Тетя Соня до пенсии проработала учителем математики в деревенской школе. Высокая, худая, слегка мужиковатая, с гладко зачесанными и собранными в пучок седыми волосами, в старомодных тяжелых очках, всегда в строгом темном костюме она одним своим видом внушала трепет и уважение. Под стать ее наружности, был и характер: своенравный и гордый. Так, повздорив когда-то с сестрой Норой, она запретила переступать порог дома не только ей, но и ее детям. И когда те приехали в деревню навестить нас, то не посмели даже войти в дом. Так и стояли на улице за калиткой, пока Гошка не пригрозил тете Соне, что мы завтра же уедем домой. Только после этого она смилостивилась, и разрешила им войти. Но за стол с нами так и не села.

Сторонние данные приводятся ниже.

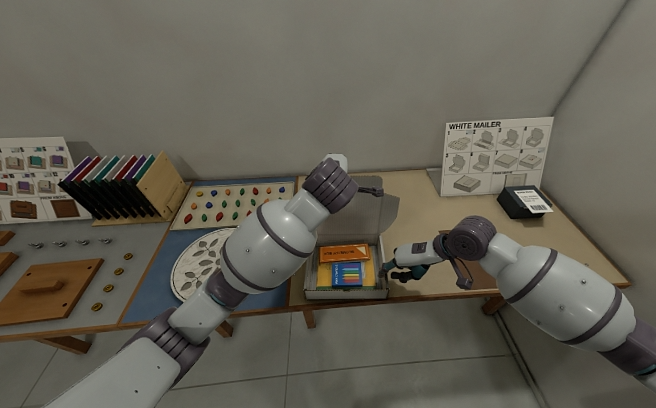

В деревне тетя Соня, как человек грамотный, почиталась консультантом по всем вопросам, и заниматься хозяйством ей было недосуг. Потому хозяйство ее пребывало в самом плачевном состоянии. День ее обычно начинался с обхода односельчан. Там же она чаще всего завтракала, обедала и ужинала.

Односельчане уважали тетю Соню, и она была неизменным гостем на бесконечных свадьбах, крестинах и панихидах, вместо свадебного генерала. И, надо сказать, не только в нашей деревне и даже районе. Ей слали приглашения со всех концов Грузии.

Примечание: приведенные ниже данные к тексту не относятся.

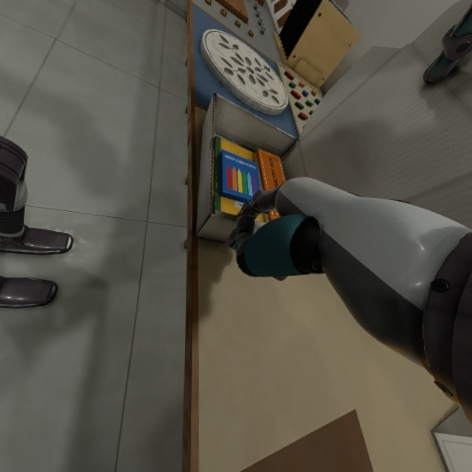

Тетя Соня знала всех близких и дальних родственников не только в Грузии, но, кажется, и по всему Советскому Союзу. Она могла часами рассказывать, какая семья и от какого пра-пра-пра-… вела свою генеалогическую ветку. Казалось, она отследила всех наших предков еще со времен Адама и Евы. Любимая ее шутка была про Колумба, когда тот сошел на берег Америки, а там его встретил грузин! Я думаю, что она имела в виду, что и он был из нашего рода.

Тетя Соня была настоящим архивариусом нашего рода! У нее хранилось несметное количество фотографий всех родных, о которых мы и понятия не имели! Фотографий было столько, что кроме пяти больших альбомов, предназначенных для самой близкой родни, они едва умещались в двух чемоданах. В особой коробке хранились несколько самых ценных фотографий из ее коллекции. Старинные, пожелтевшие от времени, еще дореволюционной работы. Все на толстых картонных подложках, с витиеватыми надписями на обратной стороне «Санктъ-Петербург, фотография Д.С.Здобнова, Н.Елецкого на Моховой» или «фот. Б.Мищенко г. Тифлис». С них со строгой надменностью взирали далекие предки моего мужа, одетые в черкески с газырями, при кинжалах. На стульях сидели женщины в грузинских национальных одеждах и головных уборах, украшенных кружевами, с маленькими детьми на руках, в которых тетя Соня без труда угадывала двоюродных и троюродных тетей, дядей, чьих-то дедушек… Хранилась у нее непонятно, как попавшая в ее архив и фотография губернатора Тифлиса дореволюционных времен.